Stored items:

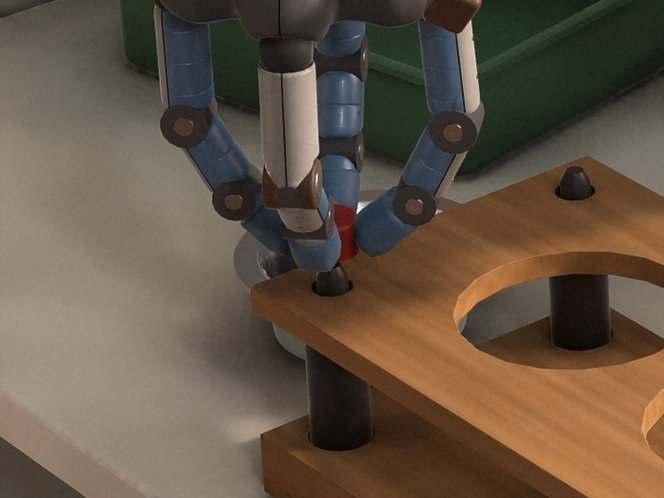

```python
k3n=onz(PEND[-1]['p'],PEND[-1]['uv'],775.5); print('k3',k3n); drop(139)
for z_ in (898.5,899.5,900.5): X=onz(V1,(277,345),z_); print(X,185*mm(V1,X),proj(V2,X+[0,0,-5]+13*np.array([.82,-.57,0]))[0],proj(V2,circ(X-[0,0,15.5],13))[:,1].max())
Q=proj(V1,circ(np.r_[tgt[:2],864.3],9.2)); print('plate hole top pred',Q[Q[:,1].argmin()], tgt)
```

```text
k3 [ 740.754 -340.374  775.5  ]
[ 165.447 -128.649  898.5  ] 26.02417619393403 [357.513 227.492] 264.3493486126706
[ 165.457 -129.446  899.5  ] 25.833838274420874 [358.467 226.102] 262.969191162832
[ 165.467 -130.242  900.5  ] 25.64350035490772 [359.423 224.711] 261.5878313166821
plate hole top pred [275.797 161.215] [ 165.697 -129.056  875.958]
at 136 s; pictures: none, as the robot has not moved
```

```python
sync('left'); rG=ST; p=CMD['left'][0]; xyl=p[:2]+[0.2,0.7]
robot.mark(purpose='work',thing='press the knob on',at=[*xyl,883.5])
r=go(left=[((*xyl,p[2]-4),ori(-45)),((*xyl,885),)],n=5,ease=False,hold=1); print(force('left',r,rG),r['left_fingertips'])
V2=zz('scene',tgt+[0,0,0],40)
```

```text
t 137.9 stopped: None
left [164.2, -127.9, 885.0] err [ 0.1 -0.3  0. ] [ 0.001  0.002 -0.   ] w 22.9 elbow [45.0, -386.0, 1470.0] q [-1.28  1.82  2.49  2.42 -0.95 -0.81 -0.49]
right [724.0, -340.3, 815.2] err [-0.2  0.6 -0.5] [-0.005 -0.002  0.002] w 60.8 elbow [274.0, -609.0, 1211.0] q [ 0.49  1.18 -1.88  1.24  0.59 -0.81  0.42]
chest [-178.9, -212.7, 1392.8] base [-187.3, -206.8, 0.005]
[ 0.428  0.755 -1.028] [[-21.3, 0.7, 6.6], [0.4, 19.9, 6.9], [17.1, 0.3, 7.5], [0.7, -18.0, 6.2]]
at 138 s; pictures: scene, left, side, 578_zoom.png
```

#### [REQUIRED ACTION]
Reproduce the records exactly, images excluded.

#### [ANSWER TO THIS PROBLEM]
```python
k3n=onz(PEND[-1]['p'],PEND[-1]['uv'],775.5); print('k3',k3n); drop(139)
for z_ in (898.5,899.5,900.5): X=onz(V1,(277,345),z_); print(X,185*mm(V1,X),proj(V2,X+[0,0,-5]+13*np.array([.82,-.57,0]))[0],proj(V2,circ(X-[0,0,15.5],13))[:,1].max())
Q=proj(V1,circ(np.r_[tgt[:2],864.3],9.2)); print('plate hole top pred',Q[Q[:,1].argmin()], tgt)
```

```text
k3 [ 740.754 -340.374  775.5  ]
[ 165.447 -128.649  898.5  ] 26.02417619393403 [357.513 227.492] 264.3493486126706
[ 165.457 -129.446  899.5  ] 25.833838274420874 [358.467 226.102] 262.969191162832
[ 165.467 -130.242  900.5  ] 25.64350035490772 [359.423 224.711] 261.5878313166821
plate hole top pred [275.797 161.215] [ 165.697 -129.056  875.958]
at 136 s; pictures: none, as the robot has not moved
```

```python
sync('left'); rG=ST; p=CMD['left'][0]; xyl=p[:2]+[0.2,0.7]
robot.mark(purpose='work',thing='press the knob on',at=[*xyl,883.5])
r=go(left=[((*xyl,p[2]-4),ori(-45)),((*xyl,885),)],n=5,ease=False,hold=1); print(force('left',r,rG),r['left_fingertips'])
V2=zz('scene',tgt+[0,0,0],40)
```

```text
t 137.9 stopped: None
left [164.2, -127.9, 885.0] err [ 0.1 -0.3  0. ] [ 0.001  0.002 -0.   ] w 22.9 elbow [45.0, -386.0, 1470.0] q [-1.28  1.82  2.49  2.42 -0.95 -0.81 -0.49]
right [724.0, -340.3, 815.2] err [-0.2  0.6 -0.5] [-0.005 -0.002  0.002] w 60.8 elbow [274.0, -609.0, 1211.0] q [ 0.49  1.18 -1.88  1.24  0.59 -0.81  0.42]
chest [-178.9, -212.7, 1392.8] base [-187.3, -206.8, 0.005]
[ 0.428  0.755 -1.028] [[-21.3, 0.7, 6.6], [0.4, 19.9, 6.9], [17.1, 0.3, 7.5], [0.7, -18.0, 6.2]]
at 138 s; pictures: scene, left, side, 578_zoom.png
```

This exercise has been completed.